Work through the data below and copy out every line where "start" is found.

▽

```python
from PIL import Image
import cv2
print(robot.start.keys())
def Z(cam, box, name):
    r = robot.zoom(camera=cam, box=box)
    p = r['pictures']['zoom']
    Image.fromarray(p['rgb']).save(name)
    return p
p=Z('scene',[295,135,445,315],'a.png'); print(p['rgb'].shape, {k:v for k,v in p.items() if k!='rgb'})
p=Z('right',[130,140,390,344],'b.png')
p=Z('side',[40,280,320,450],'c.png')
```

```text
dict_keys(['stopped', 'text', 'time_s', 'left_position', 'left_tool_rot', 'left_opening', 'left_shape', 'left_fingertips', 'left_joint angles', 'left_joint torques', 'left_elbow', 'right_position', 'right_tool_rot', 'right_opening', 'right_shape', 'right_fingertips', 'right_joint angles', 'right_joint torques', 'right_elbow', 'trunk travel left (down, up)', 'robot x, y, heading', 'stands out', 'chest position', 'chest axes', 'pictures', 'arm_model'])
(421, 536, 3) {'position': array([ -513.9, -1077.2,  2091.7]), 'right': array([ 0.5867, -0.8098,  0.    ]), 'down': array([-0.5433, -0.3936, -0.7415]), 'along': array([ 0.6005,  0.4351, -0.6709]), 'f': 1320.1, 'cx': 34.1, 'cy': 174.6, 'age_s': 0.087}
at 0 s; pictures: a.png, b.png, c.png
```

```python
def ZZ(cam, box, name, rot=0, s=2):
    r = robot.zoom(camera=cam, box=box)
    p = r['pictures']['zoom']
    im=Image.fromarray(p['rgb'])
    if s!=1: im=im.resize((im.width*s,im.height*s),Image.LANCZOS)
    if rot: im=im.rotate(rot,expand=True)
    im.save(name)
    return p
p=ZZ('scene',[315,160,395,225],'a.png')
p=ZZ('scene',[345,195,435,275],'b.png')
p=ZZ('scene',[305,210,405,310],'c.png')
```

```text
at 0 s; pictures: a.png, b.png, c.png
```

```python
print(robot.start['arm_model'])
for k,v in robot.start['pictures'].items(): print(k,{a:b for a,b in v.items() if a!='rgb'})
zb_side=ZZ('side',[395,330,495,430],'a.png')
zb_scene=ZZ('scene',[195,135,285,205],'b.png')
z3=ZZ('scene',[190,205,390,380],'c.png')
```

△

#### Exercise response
print(robot.start.keys())
print(robot.start['arm_model'])
for k,v in robot.start['pictures'].items(): print(k,{a:b for a,b in v.items() if a!='rgb'})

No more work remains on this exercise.